LETTRE OUVERTE AUX FEMMES

par Serge Toussaint

Au cours des derniers mois et des dernières années, j’ai écrit diverses lettres ouvertes, non pas dans le but de susciter des polémiques ou de faire valoir mes idées dans tel ou tel domaine,mais dans celui d’échanger sur des sujets qui me tiennent à cœur en tant que citoyen et Grand Maître de l’Ancien et Mystique Ordre de la Rose-Croix. À plusieurs reprises, j’ai pensé en rédiger une à l’intention des femmes, mais je me suis ravisé chaque fois, de crainte de sembler quelque peu opportuniste. En effet, on ne compte plus le nombre d’émissions, d’éditoriaux, d’articles, de débats et autres entretiens portant sur ce thème et les questions qui lui sont liées : égalité, parité, maltraitance, discrimination, etc. Après maintes hésitations, je me suis finalement décidé à rédiger cette «Lettre ouverte aux femmes», afin que ceux et celles qui la liront mesurent à quel point les Rosicruciens ont toujours été précurseurs dans ce domaine.

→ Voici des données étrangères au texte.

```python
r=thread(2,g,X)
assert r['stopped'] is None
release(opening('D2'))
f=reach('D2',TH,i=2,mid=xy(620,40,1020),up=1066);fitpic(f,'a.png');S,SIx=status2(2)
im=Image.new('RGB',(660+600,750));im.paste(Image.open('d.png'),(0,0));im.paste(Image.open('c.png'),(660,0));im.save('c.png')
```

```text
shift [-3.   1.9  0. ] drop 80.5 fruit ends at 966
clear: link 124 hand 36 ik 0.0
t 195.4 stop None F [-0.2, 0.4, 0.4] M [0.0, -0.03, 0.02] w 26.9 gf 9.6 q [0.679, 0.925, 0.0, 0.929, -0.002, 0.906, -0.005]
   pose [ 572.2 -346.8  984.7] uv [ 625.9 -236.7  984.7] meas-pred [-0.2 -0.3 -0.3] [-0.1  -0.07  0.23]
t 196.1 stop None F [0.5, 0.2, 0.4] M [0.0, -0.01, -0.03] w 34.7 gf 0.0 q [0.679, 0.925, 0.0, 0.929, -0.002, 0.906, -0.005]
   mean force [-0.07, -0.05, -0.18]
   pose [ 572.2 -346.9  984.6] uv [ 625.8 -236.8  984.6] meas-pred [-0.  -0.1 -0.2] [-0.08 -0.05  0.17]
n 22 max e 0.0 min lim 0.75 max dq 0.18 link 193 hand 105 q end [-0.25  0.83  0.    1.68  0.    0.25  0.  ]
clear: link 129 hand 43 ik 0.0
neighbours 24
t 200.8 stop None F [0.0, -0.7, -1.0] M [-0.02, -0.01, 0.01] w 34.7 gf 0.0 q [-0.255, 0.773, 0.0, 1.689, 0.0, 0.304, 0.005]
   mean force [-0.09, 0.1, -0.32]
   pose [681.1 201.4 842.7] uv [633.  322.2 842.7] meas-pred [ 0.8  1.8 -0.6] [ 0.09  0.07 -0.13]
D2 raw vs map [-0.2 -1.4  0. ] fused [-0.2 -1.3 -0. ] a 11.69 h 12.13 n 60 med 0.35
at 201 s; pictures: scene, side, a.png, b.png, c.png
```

En premier lieu, il me semble important de préciser ou de rappeler que sur le plan traditionnel, l’Ordre de la Rose-Croix remonte aux Écoles de Mystères de l’Égypte antique. Or, les femmes étaient admises au même titre que les hommes à fréquenter ces Écoles, et certaines d’entre elles faisaient partie des maîtres qui les dirigeaient. D’une manière générale, la femme était très respectée dans la civilisation égyptienne, ne serait-ce que parce qu’elle donnait la vie (ankh), laquelle était considérée comme le bien le plus précieux qui soit. À plusieurs reprises, l’Égypte fut dirigée par des pharaons femmes qui donnèrent la preuve de leur intelligence et de leurs compétences, parmi lesquelles Hatshepsout et Cléopâtre. Nombre de reines furent également connues pour avoir joué un rôle très positif sur les plans social et politique, à l’instar de Khenet-Kaous, Tiyi, Nefertiti, Mouttouya, Nefertari, etc.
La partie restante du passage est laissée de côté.